Era la mattina del 4 aprile. John non dormiva dalle tre del mattino quando aveva fatto visita alla tomba sperando di trovarci Sherlock intento a sparare a qualche albero per combattere la noia. Era quella stessa notte che invece di parlare di idee e congetture, una brevissima frase rivelò al vento notturno i suoi sentimenti. Si sentiva terribilmente abbandonato e preso in giro. Non riusciva più a sopportare l’idea che da lì in poi avrebbe dovuto vivere senza di lui. Era seduto sul pavimento, sotto una finestra lasciata aperta, mentre l’aria gelida entrava nell’appartamento ricordandogli che era vivo. Davanti a sé, appoggiato alle ginocchia c’era il PC. Era sempre acceso e mostrava la home del sito di Sherlock. Ancora nessun segno, nessun indizio. 
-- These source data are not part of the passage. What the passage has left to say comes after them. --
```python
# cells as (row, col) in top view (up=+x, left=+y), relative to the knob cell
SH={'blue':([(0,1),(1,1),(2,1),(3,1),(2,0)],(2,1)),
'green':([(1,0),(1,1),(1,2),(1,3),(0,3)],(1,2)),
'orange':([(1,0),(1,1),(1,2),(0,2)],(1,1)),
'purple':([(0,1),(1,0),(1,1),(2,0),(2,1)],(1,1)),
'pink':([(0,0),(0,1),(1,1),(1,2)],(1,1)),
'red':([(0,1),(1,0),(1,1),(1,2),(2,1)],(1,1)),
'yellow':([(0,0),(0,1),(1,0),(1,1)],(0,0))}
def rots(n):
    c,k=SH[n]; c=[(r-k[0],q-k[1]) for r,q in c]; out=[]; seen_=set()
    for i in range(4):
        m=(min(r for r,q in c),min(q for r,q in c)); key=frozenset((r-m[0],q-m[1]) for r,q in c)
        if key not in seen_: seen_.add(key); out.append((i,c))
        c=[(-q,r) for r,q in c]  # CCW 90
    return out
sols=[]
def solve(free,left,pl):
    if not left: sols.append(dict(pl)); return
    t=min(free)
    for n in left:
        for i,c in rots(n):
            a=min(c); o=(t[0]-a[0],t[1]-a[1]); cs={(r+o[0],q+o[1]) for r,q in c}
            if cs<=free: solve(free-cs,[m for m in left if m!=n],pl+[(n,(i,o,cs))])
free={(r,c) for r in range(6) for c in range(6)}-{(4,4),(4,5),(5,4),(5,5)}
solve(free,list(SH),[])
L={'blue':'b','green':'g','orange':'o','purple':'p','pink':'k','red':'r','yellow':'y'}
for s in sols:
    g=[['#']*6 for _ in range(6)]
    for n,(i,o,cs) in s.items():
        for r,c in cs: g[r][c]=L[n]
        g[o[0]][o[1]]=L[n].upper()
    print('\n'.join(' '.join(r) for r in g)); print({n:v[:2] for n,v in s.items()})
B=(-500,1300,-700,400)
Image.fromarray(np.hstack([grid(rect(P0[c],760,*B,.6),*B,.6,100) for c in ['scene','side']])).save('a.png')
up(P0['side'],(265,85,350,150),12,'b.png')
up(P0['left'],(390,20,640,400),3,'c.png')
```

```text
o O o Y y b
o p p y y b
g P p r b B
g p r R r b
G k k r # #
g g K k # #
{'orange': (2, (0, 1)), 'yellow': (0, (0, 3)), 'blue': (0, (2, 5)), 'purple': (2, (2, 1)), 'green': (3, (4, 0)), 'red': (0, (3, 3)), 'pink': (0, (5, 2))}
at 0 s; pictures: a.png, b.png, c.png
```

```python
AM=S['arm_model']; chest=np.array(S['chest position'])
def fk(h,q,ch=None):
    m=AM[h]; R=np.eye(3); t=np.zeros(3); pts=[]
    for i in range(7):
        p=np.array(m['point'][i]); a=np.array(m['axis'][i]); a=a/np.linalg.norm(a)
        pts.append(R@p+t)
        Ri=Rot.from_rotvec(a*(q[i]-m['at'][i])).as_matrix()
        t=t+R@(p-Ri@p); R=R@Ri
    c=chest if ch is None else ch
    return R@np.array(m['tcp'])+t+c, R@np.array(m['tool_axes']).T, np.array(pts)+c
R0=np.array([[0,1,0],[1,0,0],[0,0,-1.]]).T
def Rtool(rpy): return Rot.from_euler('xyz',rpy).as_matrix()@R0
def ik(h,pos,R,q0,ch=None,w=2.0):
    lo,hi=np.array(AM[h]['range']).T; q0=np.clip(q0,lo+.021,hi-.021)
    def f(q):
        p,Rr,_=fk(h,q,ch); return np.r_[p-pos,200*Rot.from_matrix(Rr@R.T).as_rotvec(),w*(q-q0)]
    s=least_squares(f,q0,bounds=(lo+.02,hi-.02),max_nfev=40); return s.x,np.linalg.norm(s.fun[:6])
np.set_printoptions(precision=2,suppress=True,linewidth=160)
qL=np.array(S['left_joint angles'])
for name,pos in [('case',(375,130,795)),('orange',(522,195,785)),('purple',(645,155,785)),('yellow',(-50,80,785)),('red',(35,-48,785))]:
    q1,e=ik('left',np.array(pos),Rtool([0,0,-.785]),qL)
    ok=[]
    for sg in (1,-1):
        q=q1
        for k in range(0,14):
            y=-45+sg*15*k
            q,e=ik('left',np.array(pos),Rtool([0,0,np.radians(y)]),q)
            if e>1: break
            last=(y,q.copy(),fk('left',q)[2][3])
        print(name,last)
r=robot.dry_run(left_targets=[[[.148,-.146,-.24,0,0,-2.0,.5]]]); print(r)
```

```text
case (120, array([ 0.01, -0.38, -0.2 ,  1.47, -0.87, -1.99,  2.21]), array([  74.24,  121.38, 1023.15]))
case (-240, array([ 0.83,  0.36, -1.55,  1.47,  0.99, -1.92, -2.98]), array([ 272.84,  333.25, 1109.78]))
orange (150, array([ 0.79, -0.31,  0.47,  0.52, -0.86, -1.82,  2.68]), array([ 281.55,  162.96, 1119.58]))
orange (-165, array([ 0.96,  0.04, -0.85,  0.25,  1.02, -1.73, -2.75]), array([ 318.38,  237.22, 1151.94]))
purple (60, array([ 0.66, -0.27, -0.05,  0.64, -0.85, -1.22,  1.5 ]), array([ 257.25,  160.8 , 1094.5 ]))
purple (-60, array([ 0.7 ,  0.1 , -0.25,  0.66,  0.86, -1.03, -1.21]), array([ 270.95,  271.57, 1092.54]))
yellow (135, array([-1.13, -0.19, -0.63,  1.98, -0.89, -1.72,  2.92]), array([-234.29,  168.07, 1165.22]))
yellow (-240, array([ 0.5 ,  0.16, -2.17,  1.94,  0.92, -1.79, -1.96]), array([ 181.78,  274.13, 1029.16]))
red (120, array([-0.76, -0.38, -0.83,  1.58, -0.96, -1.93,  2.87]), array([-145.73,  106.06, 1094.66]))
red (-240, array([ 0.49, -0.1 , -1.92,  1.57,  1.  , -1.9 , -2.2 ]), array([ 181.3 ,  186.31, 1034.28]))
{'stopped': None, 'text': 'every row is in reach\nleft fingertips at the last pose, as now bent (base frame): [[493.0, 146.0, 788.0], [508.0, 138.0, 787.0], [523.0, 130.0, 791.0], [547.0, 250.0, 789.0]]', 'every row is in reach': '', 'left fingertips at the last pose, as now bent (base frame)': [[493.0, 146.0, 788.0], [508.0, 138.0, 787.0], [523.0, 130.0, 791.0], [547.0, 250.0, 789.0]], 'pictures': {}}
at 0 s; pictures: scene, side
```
Appoggiò la testa alla parete e sollevò gli occhi al soffitto quando il suo cellulare emise un doppio bip. Era un messaggio. Le tre settimane dopo la morte di Sherlock, a ogni messaggio in arrivo, John trasaliva e lo apriva con mani tramanti nella speranza che il mittente fosse Holmes. Ma quella speranza rimase tale e nel tempo cominciò a svanire. Quindi prese di malavoglia il telefono e guardò lo schermo sul quale compariva una busta gialla che indicava l’sms. Lo aprì e lesse le uniche quattro parole: «Anche tu mi manchi».